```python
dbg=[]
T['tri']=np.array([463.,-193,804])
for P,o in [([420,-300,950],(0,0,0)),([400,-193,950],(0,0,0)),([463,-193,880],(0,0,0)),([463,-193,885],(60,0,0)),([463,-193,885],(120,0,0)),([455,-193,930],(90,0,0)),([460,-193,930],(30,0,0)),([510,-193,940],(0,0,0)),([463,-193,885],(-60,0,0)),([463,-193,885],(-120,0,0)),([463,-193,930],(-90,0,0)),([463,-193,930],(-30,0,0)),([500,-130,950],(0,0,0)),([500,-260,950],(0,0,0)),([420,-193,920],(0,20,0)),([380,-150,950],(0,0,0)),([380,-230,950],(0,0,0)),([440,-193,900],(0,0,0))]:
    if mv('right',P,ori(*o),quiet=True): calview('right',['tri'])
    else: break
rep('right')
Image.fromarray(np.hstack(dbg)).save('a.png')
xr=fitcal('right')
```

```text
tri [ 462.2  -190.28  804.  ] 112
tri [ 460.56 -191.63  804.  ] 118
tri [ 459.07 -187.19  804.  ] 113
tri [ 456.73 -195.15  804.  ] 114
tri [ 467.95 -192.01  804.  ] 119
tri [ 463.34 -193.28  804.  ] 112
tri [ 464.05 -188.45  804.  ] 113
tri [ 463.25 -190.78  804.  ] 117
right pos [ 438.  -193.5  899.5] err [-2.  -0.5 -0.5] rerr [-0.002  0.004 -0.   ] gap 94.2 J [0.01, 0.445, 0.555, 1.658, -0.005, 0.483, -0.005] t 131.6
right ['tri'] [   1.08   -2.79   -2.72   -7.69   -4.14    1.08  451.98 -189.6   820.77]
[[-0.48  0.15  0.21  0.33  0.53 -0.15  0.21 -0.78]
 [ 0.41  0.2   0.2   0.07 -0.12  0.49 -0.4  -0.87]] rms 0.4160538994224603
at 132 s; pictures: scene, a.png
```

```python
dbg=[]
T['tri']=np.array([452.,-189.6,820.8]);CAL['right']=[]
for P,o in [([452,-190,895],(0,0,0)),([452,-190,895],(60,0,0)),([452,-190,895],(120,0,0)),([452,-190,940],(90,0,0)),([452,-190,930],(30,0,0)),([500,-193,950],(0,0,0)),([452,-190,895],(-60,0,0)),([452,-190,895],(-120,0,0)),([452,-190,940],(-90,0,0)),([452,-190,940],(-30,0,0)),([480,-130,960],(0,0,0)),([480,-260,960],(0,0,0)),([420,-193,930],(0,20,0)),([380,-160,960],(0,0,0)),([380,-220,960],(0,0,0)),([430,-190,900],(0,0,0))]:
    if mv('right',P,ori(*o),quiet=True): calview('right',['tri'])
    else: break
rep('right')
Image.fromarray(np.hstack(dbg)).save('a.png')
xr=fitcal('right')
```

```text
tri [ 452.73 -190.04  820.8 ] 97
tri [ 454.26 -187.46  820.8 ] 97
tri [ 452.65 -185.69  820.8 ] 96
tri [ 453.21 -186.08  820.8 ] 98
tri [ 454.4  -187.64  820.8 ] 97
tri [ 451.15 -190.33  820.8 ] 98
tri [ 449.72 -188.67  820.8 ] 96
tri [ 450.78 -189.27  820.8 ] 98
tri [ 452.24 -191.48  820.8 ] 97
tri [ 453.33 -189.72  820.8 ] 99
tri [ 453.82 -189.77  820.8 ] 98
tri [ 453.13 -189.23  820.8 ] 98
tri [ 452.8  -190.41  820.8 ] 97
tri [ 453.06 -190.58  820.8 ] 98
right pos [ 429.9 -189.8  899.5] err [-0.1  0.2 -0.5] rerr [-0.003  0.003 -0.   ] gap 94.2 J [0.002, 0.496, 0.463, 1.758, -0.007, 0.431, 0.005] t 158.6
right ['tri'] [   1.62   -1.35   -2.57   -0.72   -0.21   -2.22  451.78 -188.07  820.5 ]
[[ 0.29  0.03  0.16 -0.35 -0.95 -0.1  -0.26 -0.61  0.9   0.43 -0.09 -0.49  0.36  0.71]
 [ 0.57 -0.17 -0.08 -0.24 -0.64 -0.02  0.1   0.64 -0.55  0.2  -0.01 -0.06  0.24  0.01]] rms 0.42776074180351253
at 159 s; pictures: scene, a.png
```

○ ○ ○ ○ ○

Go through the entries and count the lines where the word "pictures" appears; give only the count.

2